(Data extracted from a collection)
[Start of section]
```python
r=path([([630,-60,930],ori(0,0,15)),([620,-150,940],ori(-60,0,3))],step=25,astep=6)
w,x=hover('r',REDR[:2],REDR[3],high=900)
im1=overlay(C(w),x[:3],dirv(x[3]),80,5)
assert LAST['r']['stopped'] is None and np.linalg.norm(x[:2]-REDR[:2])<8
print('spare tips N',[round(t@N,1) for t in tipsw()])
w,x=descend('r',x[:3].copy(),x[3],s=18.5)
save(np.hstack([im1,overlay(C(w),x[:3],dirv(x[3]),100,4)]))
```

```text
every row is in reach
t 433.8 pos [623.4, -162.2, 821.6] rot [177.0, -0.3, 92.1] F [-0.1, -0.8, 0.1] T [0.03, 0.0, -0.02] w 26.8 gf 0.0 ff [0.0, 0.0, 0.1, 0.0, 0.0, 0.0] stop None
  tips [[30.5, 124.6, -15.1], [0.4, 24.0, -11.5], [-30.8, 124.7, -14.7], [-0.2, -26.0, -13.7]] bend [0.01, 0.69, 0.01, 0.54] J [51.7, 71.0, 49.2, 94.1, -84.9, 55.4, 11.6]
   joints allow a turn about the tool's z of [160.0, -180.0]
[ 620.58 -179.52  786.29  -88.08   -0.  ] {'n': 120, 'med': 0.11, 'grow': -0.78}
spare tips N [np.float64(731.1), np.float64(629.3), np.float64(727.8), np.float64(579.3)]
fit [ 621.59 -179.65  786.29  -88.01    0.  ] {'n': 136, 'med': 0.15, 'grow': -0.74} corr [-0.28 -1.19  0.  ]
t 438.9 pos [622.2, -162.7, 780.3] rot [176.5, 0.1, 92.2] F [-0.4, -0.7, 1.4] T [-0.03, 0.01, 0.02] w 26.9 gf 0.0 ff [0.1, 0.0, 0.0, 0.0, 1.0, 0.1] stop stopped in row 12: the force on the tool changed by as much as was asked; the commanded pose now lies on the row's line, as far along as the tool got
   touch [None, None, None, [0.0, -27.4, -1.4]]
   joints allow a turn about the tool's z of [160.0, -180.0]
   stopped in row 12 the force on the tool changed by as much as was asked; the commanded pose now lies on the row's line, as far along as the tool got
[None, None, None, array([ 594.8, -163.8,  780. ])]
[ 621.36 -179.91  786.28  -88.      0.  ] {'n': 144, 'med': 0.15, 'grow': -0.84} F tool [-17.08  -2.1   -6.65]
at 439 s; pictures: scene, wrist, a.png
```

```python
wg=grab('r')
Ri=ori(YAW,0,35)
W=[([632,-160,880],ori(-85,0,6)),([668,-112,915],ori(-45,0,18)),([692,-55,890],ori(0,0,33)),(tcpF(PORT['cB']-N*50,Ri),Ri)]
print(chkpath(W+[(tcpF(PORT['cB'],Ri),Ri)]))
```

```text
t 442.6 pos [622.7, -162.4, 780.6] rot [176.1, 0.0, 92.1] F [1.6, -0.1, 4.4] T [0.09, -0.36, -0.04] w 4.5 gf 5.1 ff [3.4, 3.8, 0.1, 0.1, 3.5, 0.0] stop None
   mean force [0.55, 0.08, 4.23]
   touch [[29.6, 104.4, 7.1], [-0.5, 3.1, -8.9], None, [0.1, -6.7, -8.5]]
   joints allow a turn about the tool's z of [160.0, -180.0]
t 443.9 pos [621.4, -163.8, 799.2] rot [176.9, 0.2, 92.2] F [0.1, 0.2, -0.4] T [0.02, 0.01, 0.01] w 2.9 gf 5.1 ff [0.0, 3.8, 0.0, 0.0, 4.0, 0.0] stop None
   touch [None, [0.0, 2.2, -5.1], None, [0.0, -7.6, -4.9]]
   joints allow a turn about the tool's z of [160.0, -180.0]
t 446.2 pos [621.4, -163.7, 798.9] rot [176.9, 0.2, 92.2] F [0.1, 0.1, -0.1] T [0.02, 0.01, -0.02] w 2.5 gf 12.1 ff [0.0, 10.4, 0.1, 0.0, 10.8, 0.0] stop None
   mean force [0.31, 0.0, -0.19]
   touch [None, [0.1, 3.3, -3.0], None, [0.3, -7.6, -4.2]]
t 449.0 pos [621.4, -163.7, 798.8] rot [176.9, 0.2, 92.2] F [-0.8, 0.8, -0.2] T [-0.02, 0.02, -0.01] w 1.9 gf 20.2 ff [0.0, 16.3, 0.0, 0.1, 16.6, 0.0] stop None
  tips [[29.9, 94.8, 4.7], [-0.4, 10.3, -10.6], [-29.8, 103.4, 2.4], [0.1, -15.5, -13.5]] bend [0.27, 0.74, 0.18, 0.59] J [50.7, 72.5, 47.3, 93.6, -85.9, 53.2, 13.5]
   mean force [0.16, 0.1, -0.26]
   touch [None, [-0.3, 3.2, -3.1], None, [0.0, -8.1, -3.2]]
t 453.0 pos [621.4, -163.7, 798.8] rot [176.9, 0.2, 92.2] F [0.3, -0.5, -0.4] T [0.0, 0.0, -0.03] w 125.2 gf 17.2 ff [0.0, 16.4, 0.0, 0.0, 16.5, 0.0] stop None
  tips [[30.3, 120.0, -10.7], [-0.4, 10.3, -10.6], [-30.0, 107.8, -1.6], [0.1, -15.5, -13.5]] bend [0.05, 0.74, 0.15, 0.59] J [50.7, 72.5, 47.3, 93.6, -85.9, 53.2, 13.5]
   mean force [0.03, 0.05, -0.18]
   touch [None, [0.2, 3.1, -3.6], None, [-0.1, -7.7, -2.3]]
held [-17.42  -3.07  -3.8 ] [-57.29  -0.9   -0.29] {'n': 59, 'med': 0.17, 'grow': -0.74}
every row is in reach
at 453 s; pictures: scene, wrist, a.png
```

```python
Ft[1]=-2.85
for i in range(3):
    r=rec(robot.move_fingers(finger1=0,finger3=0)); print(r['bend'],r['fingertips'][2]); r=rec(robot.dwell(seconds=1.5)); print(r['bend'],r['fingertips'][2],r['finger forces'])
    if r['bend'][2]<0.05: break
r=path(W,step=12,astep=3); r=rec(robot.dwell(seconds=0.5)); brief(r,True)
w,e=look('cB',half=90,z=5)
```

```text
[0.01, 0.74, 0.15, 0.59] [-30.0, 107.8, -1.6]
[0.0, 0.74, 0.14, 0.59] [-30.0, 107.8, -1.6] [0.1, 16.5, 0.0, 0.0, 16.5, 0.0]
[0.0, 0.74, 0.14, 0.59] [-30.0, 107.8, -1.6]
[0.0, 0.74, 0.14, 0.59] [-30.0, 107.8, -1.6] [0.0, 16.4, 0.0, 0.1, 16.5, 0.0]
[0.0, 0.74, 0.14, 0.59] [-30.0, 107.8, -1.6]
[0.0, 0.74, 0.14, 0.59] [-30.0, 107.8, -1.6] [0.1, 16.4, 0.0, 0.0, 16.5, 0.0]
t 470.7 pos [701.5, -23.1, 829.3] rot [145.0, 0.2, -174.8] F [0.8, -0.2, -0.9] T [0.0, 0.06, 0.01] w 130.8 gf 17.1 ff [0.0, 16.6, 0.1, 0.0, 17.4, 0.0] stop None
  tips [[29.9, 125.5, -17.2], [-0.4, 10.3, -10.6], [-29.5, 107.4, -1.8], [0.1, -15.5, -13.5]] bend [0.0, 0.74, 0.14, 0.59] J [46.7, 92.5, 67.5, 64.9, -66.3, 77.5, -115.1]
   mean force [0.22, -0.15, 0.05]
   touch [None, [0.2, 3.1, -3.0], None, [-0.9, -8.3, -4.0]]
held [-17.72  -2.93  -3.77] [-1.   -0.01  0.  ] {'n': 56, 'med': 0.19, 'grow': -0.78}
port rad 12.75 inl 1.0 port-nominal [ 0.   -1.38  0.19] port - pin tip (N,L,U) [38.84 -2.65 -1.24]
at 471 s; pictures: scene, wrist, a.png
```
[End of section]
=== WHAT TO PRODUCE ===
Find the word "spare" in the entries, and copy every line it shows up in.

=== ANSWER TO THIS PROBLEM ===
print('spare tips N',[round(t@N,1) for t in tipsw()])
spare tips N [np.float64(731.1), np.float64(629.3), np.float64(727.8), np.float64(579.3)]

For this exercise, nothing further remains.